Kamu suka kopi, tapi mungkin “tidak kopi2 amat” ? Mungkin ini adalah pertanda untukmu mencoba jenjang karir selanjutnya. Tidak melulu harus level up secara teknikal, ikut kompetisi kopi, terjun ke dunia roastery, buka kedai kopi, ataupun menjadi konsultan kopi, tetapi bisa juga level up dalam hal managerial. Mungkin kamu mengganggap bahwa kamu hanya seorang barista biasa di sebuah kedai kopi spesialti, namun kamu memiliki potensi untuk menjajaki karir yang lebih tinggi lagi di industri F&B, apalagi jika kamu sudah berada di posisi managerial.

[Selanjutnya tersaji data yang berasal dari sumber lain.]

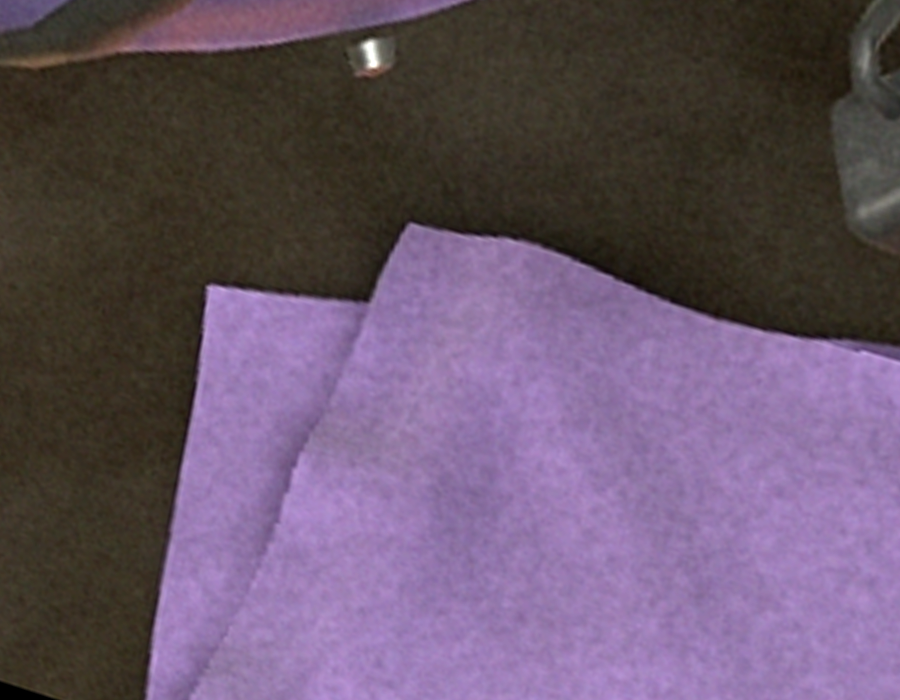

Darimana harus memulai jika memang tempat kamu bekerja tidak memberikan pelatihan khusus untuk naik ke posisi managerial? Berikut beberapa hal yang bisa kamu coba. Mengamati apa yang biasa dilakukan oleh para manager ataupun pemilik kedai kopimu. Apa yang biasa dilakukan sehari-sehari. Pelajari cara pikirnya ataupun jika mereka yang harus mengambil keputusan, apa yang akan mereka lakukan? Kenapa mereka mengambil keputusan tersebut? Bagaimana cara mereka melakukan planning/perencanaan? Pelajari, praktekkan dan jangan lupa untuk “‘menunjukannya” ke mereka.